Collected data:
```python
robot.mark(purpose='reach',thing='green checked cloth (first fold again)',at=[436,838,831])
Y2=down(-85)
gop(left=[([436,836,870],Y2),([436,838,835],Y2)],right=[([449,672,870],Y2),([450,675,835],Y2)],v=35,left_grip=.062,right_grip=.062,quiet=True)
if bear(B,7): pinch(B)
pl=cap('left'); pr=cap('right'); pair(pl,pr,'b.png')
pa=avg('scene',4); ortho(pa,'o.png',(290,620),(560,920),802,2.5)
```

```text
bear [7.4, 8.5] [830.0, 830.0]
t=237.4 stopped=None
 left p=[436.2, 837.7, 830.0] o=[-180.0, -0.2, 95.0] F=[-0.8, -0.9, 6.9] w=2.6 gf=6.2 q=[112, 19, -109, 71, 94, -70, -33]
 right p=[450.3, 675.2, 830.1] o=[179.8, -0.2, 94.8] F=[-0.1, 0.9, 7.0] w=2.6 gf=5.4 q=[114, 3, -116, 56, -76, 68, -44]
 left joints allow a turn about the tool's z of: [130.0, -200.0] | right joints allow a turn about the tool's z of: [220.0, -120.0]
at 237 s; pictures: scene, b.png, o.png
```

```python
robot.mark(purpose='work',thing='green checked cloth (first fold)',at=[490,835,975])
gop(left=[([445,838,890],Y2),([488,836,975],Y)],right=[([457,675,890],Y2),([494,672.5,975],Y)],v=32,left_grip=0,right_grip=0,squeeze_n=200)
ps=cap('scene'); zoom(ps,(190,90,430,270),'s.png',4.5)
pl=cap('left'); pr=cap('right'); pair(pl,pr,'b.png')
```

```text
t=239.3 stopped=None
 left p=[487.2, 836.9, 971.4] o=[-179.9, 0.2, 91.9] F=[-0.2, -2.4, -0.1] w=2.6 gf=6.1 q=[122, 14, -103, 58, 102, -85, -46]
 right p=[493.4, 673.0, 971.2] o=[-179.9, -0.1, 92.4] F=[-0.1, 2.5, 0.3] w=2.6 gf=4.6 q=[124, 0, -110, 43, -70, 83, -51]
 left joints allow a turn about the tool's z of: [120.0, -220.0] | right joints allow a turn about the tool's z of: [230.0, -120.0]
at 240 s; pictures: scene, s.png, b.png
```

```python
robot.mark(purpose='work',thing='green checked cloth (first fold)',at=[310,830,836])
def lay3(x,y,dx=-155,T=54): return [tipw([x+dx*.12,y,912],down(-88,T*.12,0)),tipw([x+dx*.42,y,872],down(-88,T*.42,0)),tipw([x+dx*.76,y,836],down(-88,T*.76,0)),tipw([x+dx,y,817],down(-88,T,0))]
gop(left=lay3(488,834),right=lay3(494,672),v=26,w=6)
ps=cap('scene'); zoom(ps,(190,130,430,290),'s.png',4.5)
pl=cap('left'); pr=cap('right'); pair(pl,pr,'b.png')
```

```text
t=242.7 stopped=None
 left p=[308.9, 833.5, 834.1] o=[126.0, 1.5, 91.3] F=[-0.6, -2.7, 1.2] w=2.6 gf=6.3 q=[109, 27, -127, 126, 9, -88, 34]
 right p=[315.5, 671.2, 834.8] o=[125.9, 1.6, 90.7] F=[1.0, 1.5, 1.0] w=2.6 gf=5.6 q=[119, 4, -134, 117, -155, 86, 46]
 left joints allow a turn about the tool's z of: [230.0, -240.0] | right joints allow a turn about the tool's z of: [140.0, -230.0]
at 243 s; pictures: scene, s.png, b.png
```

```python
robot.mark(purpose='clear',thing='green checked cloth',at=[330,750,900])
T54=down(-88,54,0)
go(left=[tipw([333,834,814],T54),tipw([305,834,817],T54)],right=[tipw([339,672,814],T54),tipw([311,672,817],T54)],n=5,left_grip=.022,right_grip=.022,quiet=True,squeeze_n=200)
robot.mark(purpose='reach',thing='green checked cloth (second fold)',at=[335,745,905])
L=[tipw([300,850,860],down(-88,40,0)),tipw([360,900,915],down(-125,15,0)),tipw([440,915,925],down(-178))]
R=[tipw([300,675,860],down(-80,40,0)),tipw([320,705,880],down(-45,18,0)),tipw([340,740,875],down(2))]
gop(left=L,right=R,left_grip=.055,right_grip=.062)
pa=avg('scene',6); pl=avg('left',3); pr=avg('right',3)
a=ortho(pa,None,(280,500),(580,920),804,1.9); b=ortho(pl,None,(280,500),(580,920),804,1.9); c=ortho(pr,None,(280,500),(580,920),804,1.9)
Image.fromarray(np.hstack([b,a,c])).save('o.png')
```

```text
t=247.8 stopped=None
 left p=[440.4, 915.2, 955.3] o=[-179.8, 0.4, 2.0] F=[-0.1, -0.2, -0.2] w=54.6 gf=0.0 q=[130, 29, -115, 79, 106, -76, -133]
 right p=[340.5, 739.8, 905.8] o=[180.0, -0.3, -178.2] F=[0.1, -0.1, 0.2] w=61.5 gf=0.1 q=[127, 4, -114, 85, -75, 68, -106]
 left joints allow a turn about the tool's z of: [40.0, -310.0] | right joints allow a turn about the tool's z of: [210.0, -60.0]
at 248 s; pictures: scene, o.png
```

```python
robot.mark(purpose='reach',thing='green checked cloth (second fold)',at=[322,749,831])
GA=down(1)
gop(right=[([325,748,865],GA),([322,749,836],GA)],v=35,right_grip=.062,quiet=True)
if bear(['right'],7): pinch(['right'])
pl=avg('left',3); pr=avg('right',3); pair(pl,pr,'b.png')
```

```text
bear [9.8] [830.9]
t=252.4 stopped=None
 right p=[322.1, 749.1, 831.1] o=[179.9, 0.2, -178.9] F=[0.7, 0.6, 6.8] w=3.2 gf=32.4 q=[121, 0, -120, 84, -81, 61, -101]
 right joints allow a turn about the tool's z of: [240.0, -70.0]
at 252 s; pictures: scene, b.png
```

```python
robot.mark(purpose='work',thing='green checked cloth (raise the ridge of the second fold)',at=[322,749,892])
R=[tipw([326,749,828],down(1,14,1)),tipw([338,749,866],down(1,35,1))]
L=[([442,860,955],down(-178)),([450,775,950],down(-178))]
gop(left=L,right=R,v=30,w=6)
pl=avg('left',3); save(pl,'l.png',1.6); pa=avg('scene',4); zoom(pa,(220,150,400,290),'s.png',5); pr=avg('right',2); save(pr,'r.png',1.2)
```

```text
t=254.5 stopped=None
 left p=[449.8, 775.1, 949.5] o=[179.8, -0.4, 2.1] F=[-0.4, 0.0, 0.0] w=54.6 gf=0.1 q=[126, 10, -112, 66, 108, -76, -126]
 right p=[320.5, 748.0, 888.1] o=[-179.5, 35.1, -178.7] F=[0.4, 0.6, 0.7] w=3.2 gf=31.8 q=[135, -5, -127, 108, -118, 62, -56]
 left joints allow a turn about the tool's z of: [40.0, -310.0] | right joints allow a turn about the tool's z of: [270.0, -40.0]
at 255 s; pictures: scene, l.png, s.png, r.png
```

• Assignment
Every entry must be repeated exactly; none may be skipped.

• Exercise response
```python
robot.mark(purpose='reach',thing='green checked cloth (first fold again)',at=[436,838,831])
Y2=down(-85)
gop(left=[([436,836,870],Y2),([436,838,835],Y2)],right=[([449,672,870],Y2),([450,675,835],Y2)],v=35,left_grip=.062,right_grip=.062,quiet=True)
if bear(B,7): pinch(B)
pl=cap('left'); pr=cap('right'); pair(pl,pr,'b.png')
pa=avg('scene',4); ortho(pa,'o.png',(290,620),(560,920),802,2.5)
```

```text
bear [7.4, 8.5] [830.0, 830.0]
t=237.4 stopped=None
 left p=[436.2, 837.7, 830.0] o=[-180.0, -0.2, 95.0] F=[-0.8, -0.9, 6.9] w=2.6 gf=6.2 q=[112, 19, -109, 71, 94, -70, -33]
 right p=[450.3, 675.2, 830.1] o=[179.8, -0.2, 94.8] F=[-0.1, 0.9, 7.0] w=2.6 gf=5.4 q=[114, 3, -116, 56, -76, 68, -44]
 left joints allow a turn about the tool's z of: [130.0, -200.0] | right joints allow a turn about the tool's z of: [220.0, -120.0]
at 237 s; pictures: scene, b.png, o.png
```

```python
robot.mark(purpose='work',thing='green checked cloth (first fold)',at=[490,835,975])
gop(left=[([445,838,890],Y2),([488,836,975],Y)],right=[([457,675,890],Y2),([494,672.5,975],Y)],v=32,left_grip=0,right_grip=0,squeeze_n=200)
ps=cap('scene'); zoom(ps,(190,90,430,270),'s.png',4.5)
pl=cap('left'); pr=cap('right'); pair(pl,pr,'b.png')
```

```text
t=239.3 stopped=None
 left p=[487.2, 836.9, 971.4] o=[-179.9, 0.2, 91.9] F=[-0.2, -2.4, -0.1] w=2.6 gf=6.1 q=[122, 14, -103, 58, 102, -85, -46]
 right p=[493.4, 673.0, 971.2] o=[-179.9, -0.1, 92.4] F=[-0.1, 2.5, 0.3] w=2.6 gf=4.6 q=[124, 0, -110, 43, -70, 83, -51]
 left joints allow a turn about the tool's z of: [120.0, -220.0] | right joints allow a turn about the tool's z of: [230.0, -120.0]
at 240 s; pictures: scene, s.png, b.png
```

```python
robot.mark(purpose='work',thing='green checked cloth (first fold)',at=[310,830,836])
def lay3(x,y,dx=-155,T=54): return [tipw([x+dx*.12,y,912],down(-88,T*.12,0)),tipw([x+dx*.42,y,872],down(-88,T*.42,0)),tipw([x+dx*.76,y,836],down(-88,T*.76,0)),tipw([x+dx,y,817],down(-88,T,0))]
gop(left=lay3(488,834),right=lay3(494,672),v=26,w=6)
ps=cap('scene'); zoom(ps,(190,130,430,290),'s.png',4.5)
pl=cap('left'); pr=cap('right'); pair(pl,pr,'b.png')
```

```text
t=242.7 stopped=None
 left p=[308.9, 833.5, 834.1] o=[126.0, 1.5, 91.3] F=[-0.6, -2.7, 1.2] w=2.6 gf=6.3 q=[109, 27, -127, 126, 9, -88, 34]
 right p=[315.5, 671.2, 834.8] o=[125.9, 1.6, 90.7] F=[1.0, 1.5, 1.0] w=2.6 gf=5.6 q=[119, 4, -134, 117, -155, 86, 46]
 left joints allow a turn about the tool's z of: [230.0, -240.0] | right joints allow a turn about the tool's z of: [140.0, -230.0]
at 243 s; pictures: scene, s.png, b.png
```

```python
robot.mark(purpose='clear',thing='green checked cloth',at=[330,750,900])
T54=down(-88,54,0)
go(left=[tipw([333,834,814],T54),tipw([305,834,817],T54)],right=[tipw([339,672,814],T54),tipw([311,672,817],T54)],n=5,left_grip=.022,right_grip=.022,quiet=True,squeeze_n=200)
robot.mark(purpose='reach',thing='green checked cloth (second fold)',at=[335,745,905])
L=[tipw([300,850,860],down(-88,40,0)),tipw([360,900,915],down(-125,15,0)),tipw([440,915,925],down(-178))]
R=[tipw([300,675,860],down(-80,40,0)),tipw([320,705,880],down(-45,18,0)),tipw([340,740,875],down(2))]
gop(left=L,right=R,left_grip=.055,right_grip=.062)
pa=avg('scene',6); pl=avg('left',3); pr=avg('right',3)
a=ortho(pa,None,(280,500),(580,920),804,1.9); b=ortho(pl,None,(280,500),(580,920),804,1.9); c=ortho(pr,None,(280,500),(580,920),804,1.9)
Image.fromarray(np.hstack([b,a,c])).save('o.png')
```

```text
t=247.8 stopped=None
 left p=[440.4, 915.2, 955.3] o=[-179.8, 0.4, 2.0] F=[-0.1, -0.2, -0.2] w=54.6 gf=0.0 q=[130, 29, -115, 79, 106, -76, -133]
 right p=[340.5, 739.8, 905.8] o=[180.0, -0.3, -178.2] F=[0.1, -0.1, 0.2] w=61.5 gf=0.1 q=[127, 4, -114, 85, -75, 68, -106]
 left joints allow a turn about the tool's z of: [40.0, -310.0] | right joints allow a turn about the tool's z of: [210.0, -60.0]
at 248 s; pictures: scene, o.png
```

```python
robot.mark(purpose='reach',thing='green checked cloth (second fold)',at=[322,749,831])
GA=down(1)
gop(right=[([325,748,865],GA),([322,749,836],GA)],v=35,right_grip=.062,quiet=True)
if bear(['right'],7): pinch(['right'])
pl=avg('left',3); pr=avg('right',3); pair(pl,pr,'b.png')
```

```text
bear [9.8] [830.9]
t=252.4 stopped=None
 right p=[322.1, 749.1, 831.1] o=[179.9, 0.2, -178.9] F=[0.7, 0.6, 6.8] w=3.2 gf=32.4 q=[121, 0, -120, 84, -81, 61, -101]
 right joints allow a turn about the tool's z of: [240.0, -70.0]
at 252 s; pictures: scene, b.png
```

```python
robot.mark(purpose='work',thing='green checked cloth (raise the ridge of the second fold)',at=[322,749,892])
R=[tipw([326,749,828],down(1,14,1)),tipw([338,749,866],down(1,35,1))]
L=[([442,860,955],down(-178)),([450,775,950],down(-178))]
gop(left=L,right=R,v=30,w=6)
pl=avg('left',3); save(pl,'l.png',1.6); pa=avg('scene',4); zoom(pa,(220,150,400,290),'s.png',5); pr=avg('right',2); save(pr,'r.png',1.2)
```

```text
t=254.5 stopped=None
 left p=[449.8, 775.1, 949.5] o=[179.8, -0.4, 2.1] F=[-0.4, 0.0, 0.0] w=54.6 gf=0.1 q=[126, 10, -112, 66, 108, -76, -126]
 right p=[320.5, 748.0, 888.1] o=[-179.5, 35.1, -178.7] F=[0.4, 0.6, 0.7] w=3.2 gf=31.8 q=[135, -5, -127, 108, -118, 62, -56]
 left joints allow a turn about the tool's z of: [40.0, -310.0] | right joints allow a turn about the tool's z of: [270.0, -40.0]
at 255 s; pictures: scene, l.png, s.png, r.png
```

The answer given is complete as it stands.